I studied the drummer's kit, his stick-twirling technique, and spotty facial stubble. I noted the homemade colored lights - made from Folger's coffee cans, the singer's twisted locks and embarrassingly tight pants.

I barely even noticed all the other kids hopping around like imbeciles in their white gym socks.

After the show, while still in my rock star reverie, I was walking down the sidewalk on my way to the cafeteria. There lay waiting syrupy drinks and starchy snacks - the only drugs I yet knew - to plenish my rock and roll gluttony. It was dark, except for the dim light sighing from the frosted, cafeteria windows with their chipped and peeling, cold, gray frames.

And there in the distance, walking slowly toward me - between me and the door to my refreshment - was Johnny Biggs (and his crony), his gaze fixed menacingly on me. I wasn't surprised. In fact, it seemed as though everything that was happening was predestined and I was just following a script.
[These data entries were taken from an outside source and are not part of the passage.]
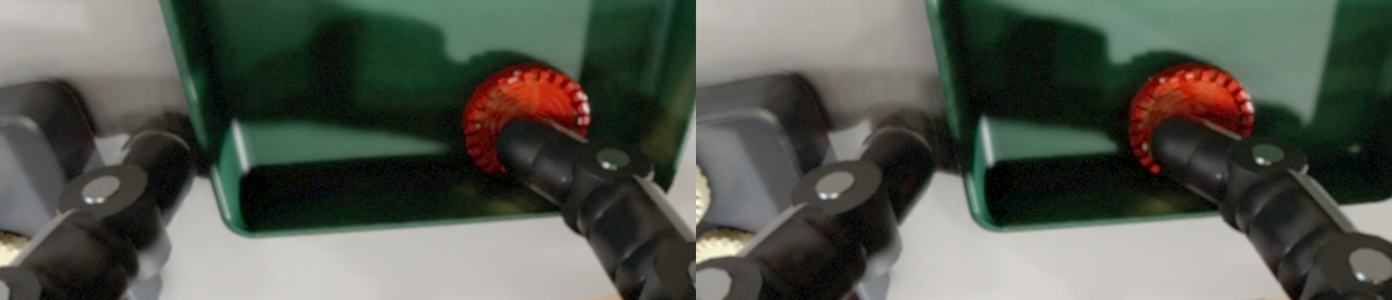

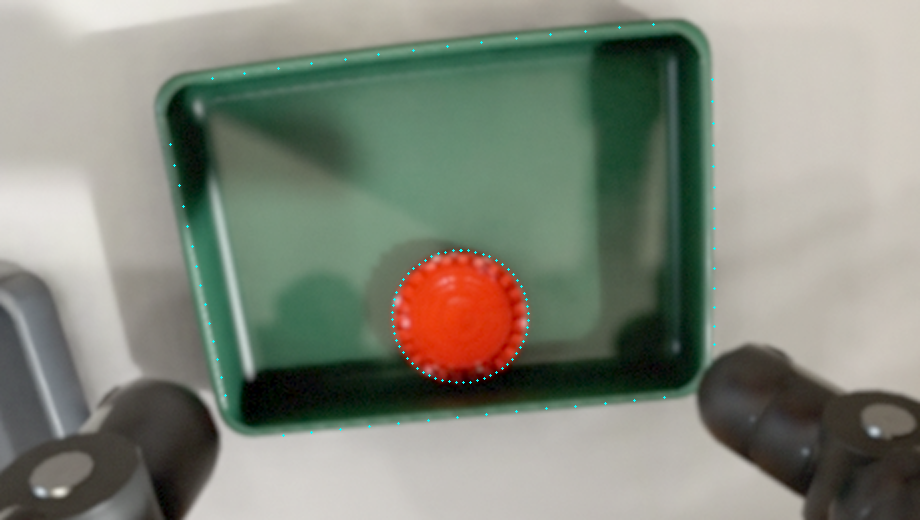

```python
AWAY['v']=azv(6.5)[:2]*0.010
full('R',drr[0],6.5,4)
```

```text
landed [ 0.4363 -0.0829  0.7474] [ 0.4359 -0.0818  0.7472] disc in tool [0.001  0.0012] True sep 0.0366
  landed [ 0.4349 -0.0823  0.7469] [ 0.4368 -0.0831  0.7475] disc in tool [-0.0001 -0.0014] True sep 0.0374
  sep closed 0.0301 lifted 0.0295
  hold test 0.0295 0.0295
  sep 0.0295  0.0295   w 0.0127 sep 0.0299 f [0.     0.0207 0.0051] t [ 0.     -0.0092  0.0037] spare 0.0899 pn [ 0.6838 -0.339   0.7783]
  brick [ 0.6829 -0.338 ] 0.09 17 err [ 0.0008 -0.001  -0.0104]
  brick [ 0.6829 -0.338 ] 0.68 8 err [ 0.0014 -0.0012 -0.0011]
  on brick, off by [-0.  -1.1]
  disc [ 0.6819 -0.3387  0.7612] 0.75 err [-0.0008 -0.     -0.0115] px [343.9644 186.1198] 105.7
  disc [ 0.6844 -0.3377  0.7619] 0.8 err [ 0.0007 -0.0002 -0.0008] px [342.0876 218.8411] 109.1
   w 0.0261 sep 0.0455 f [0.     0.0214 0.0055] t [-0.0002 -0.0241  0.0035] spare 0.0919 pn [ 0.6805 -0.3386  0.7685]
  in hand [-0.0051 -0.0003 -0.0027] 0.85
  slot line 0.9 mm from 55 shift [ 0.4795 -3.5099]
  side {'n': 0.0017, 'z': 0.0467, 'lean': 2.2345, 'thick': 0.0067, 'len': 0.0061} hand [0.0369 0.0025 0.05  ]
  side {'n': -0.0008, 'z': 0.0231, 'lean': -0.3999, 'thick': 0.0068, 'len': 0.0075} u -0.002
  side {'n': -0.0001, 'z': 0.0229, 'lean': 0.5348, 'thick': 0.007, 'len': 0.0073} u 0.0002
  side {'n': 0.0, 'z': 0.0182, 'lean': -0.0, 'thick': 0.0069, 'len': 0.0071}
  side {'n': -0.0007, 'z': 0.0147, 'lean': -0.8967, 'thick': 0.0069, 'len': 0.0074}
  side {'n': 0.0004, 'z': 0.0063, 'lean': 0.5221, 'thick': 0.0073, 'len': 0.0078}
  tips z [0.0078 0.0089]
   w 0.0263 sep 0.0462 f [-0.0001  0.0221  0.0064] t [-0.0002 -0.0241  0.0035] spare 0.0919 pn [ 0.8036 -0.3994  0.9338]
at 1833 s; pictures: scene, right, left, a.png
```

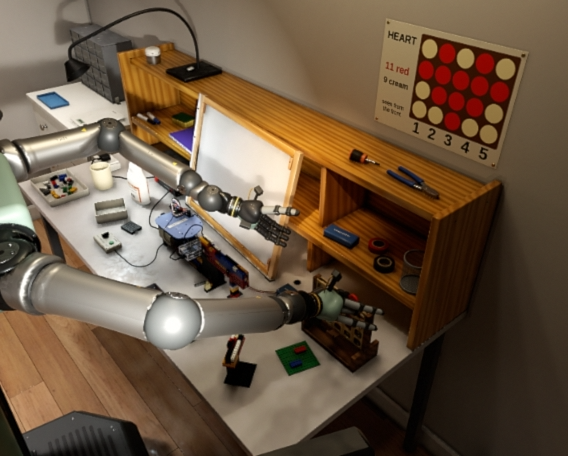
We stopped within eminent striking distance, facing each other. I took my balled fists out from the pockets of my brown suede, faux-fur-lined jacket. None of the Dad Knows Best grown-ups with their Leave It To Beaver families seemed to notice the grave crisis that was unfolding around them.

Pragmatically , Johnny said, "Call me what you called me on the phone."

Just following the script, I said simply, "Faggot."

I knew from protocol that this meant Johnny would have to hit me on the jaw, so I waited for that before I commenced to windmill his ass. This is like dog-paddle for grade-school boys. If there has been no formal training in the art of self-defense, it is simply instinct to put your head down and start flailing your arms wildly. (See Ralphie in A Christmas Story)

Surprisingly, tough guys appear to have very little defense against the windmill. Johnny just bent over and covered his head. The blows didn't seem to be doing much damage though, because he said something during the barrage like, "What're you trying to do, scalp me?"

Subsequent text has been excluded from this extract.